Мне было без малого восемнадцать, потом восемнадцать исполнилось; любовные увлечения и писание стихов занимали большую часть моего досуга; о материальном строе жизни я не помышлял – да и на фоне общего благополучия семьи никакое наследство не могло особенно выделиться; но теперь, когда я оглядываюсь назад поверх прозрачной бездны, мне вчуже странно, и даже немного противно, думать, что в течение короткого года, пока я обладал этим своим состоянием, я слишком был поглощен общими наслаждениями юности – быстро терявшей свою первородную самоцветность, – чтобы испытать какое-то особое удовольствие от владения наследственной собственностью, или какую-либо досаду, когда большевицкий переворот это вещественное владение уничтожил в одну ночь. Это воспоминание оставляет во мне такое чувство, точно я поступил неблагодарно по отношению к дяде Руке, взглянул на него с общей улыбкой снисхождения, с которой на него смотрели даже те, кто его любил.
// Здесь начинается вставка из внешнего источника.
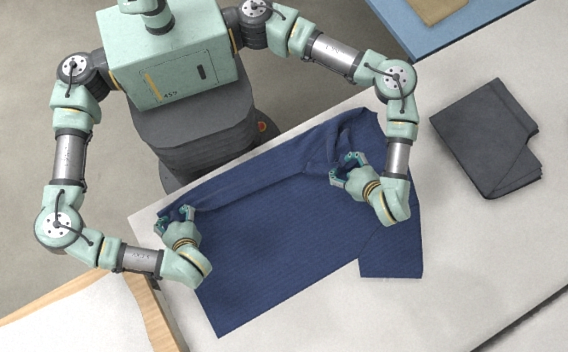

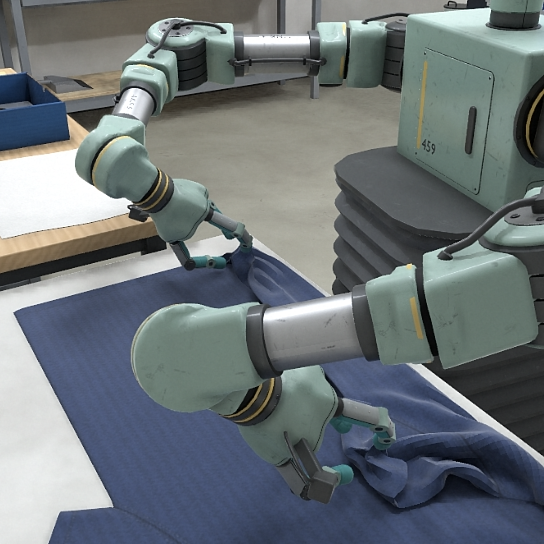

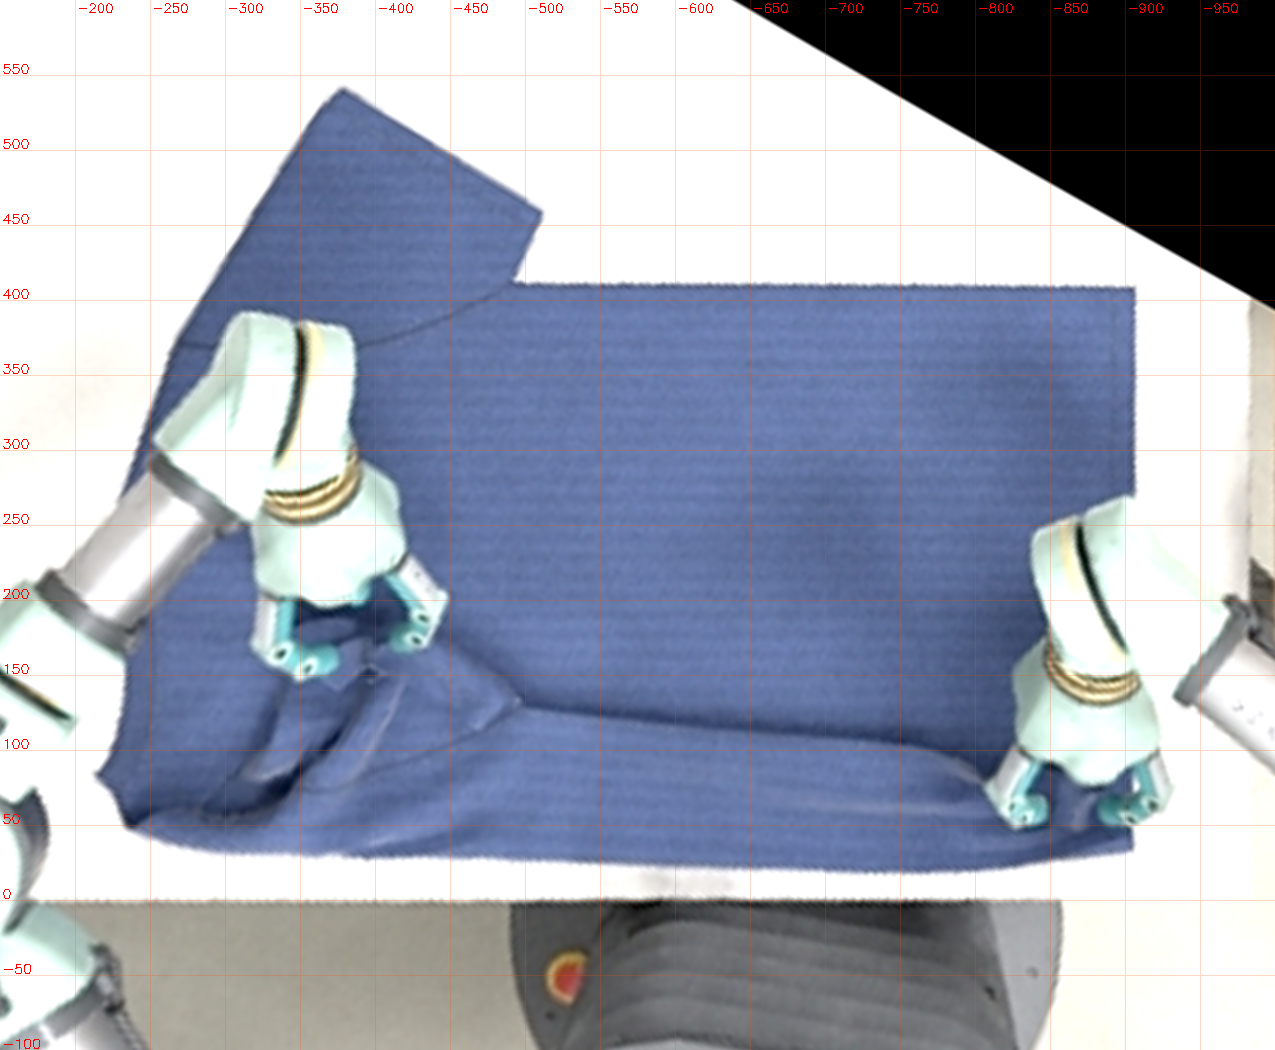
И уже с совершенной обидой вспоминаю, как мой швейцарский гувернер, обычно добродушный Нуайе, брызгал ядовитым сарказмом, разбирая стихи и музыку дяди, лучший его “романс”. Как-то осенним днем, на террасе своего замка в По, глядя на янтарные виноградники внизу, на горы, лиловеющие вдали, терзаемый астмой, сердечными перебоями, ознобом, каким-то прустовским обнажением всех чувств, se dйbattant, так сказать, он отдал дань осенним краскам (которые описал как “chapelle ardente de feuilles auz tons violents”), далеким голосам, долетающим из долины, голубям, штрихующим нежное небо, и сочинил этот незатейливый романс (и единственный, кто запомнил целиком и слова, и музыку, был мой брат Сергей, которого дядя едва замечал, который тоже заикался и тоже уже умер).
“L'air transparent fait monter de la plaine…”, – высоким тенором пел он, присев у белого рояля в нашем сельском доме, и ежели я спешил в эту минуту домой, к завтраку, через близкие рощи (уже увидев его щегольское канотье и затянутый в черный бархат бюст, и ассирийский профиль его красавца-кучера, растопырившего руки в малиновых рукавах, проносясь над краем зеленой изгороди, отделявшей парк от дороги), жалобные звуки:
Un vol de tourtelles strie le ciel tendre,
Les chrysanthиmes se parent pour la Toussaint
доплывали до меня и моей рампетки из зеленой кисеи в тенях дышащей в такт аллеи, и в ее конце открывался мне красный песок и угол усадьбы, недавно окрашенной в цвет юных елей, из открытого окна которой, как из раны, лилась эта музыка.